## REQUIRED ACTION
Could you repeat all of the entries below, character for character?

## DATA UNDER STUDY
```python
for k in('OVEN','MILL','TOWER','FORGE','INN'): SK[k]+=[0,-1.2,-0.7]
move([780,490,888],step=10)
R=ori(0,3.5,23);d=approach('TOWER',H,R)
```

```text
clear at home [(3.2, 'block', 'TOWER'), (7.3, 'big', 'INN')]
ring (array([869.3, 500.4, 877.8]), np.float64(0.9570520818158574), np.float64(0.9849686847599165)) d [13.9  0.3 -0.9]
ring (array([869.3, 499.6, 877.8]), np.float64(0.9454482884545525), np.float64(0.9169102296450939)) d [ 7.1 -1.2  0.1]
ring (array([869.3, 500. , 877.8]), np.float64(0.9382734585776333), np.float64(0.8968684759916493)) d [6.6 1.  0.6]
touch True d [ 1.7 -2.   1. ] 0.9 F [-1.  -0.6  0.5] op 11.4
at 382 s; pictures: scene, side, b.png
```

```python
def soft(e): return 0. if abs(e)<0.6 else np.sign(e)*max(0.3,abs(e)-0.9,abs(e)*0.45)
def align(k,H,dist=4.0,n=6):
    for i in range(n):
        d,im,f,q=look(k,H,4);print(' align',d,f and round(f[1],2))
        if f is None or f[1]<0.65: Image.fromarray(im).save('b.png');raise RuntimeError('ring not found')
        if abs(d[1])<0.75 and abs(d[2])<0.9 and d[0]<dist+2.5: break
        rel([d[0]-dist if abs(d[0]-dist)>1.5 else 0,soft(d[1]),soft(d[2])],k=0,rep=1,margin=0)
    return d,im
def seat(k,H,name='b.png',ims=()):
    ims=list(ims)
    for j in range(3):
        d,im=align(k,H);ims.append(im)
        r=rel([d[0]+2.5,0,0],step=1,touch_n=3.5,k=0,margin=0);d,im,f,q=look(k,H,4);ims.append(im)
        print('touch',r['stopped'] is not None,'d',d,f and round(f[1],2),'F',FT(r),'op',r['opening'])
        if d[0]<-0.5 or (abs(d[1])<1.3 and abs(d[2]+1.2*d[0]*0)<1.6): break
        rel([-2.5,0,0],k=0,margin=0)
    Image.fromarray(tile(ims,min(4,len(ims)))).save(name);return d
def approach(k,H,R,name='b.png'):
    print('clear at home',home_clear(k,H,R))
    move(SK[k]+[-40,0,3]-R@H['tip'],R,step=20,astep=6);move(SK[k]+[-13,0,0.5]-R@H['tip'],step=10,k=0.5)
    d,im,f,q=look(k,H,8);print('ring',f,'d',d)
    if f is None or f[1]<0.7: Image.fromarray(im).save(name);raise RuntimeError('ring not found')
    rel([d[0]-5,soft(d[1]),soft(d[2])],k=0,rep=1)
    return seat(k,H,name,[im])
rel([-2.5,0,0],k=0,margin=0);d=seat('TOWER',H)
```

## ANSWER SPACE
```python
for k in('OVEN','MILL','TOWER','FORGE','INN'): SK[k]+=[0,-1.2,-0.7]
move([780,490,888],step=10)
R=ori(0,3.5,23);d=approach('TOWER',H,R)
```

```text
clear at home [(3.2, 'block', 'TOWER'), (7.3, 'big', 'INN')]
ring (array([869.3, 500.4, 877.8]), np.float64(0.9570520818158574), np.float64(0.9849686847599165)) d [13.9  0.3 -0.9]
ring (array([869.3, 499.6, 877.8]), np.float64(0.9454482884545525), np.float64(0.9169102296450939)) d [ 7.1 -1.2  0.1]
ring (array([869.3, 500. , 877.8]), np.float64(0.9382734585776333), np.float64(0.8968684759916493)) d [6.6 1.  0.6]
touch True d [ 1.7 -2.   1. ] 0.9 F [-1.  -0.6  0.5] op 11.4
at 382 s; pictures: scene, side, b.png
```

```python
def soft(e): return 0. if abs(e)<0.6 else np.sign(e)*max(0.3,abs(e)-0.9,abs(e)*0.45)
def align(k,H,dist=4.0,n=6):
    for i in range(n):
        d,im,f,q=look(k,H,4);print(' align',d,f and round(f[1],2))
        if f is None or f[1]<0.65: Image.fromarray(im).save('b.png');raise RuntimeError('ring not found')
        if abs(d[1])<0.75 and abs(d[2])<0.9 and d[0]<dist+2.5: break
        rel([d[0]-dist if abs(d[0]-dist)>1.5 else 0,soft(d[1]),soft(d[2])],k=0,rep=1,margin=0)
    return d,im
def seat(k,H,name='b.png',ims=()):
    ims=list(ims)
    for j in range(3):
        d,im=align(k,H);ims.append(im)
        r=rel([d[0]+2.5,0,0],step=1,touch_n=3.5,k=0,margin=0);d,im,f,q=look(k,H,4);ims.append(im)
        print('touch',r['stopped'] is not None,'d',d,f and round(f[1],2),'F',FT(r),'op',r['opening'])
        if d[0]<-0.5 or (abs(d[1])<1.3 and abs(d[2]+1.2*d[0]*0)<1.6): break
        rel([-2.5,0,0],k=0,margin=0)
    Image.fromarray(tile(ims,min(4,len(ims)))).save(name);return d
def approach(k,H,R,name='b.png'):
    print('clear at home',home_clear(k,H,R))
    move(SK[k]+[-40,0,3]-R@H['tip'],R,step=20,astep=6);move(SK[k]+[-13,0,0.5]-R@H['tip'],step=10,k=0.5)
    d,im,f,q=look(k,H,8);print('ring',f,'d',d)
    if f is None or f[1]<0.7: Image.fromarray(im).save(name);raise RuntimeError('ring not found')
    rel([d[0]-5,soft(d[1]),soft(d[2])],k=0,rep=1)
    return seat(k,H,name,[im])
rel([-2.5,0,0],k=0,margin=0);d=seat('TOWER',H)
```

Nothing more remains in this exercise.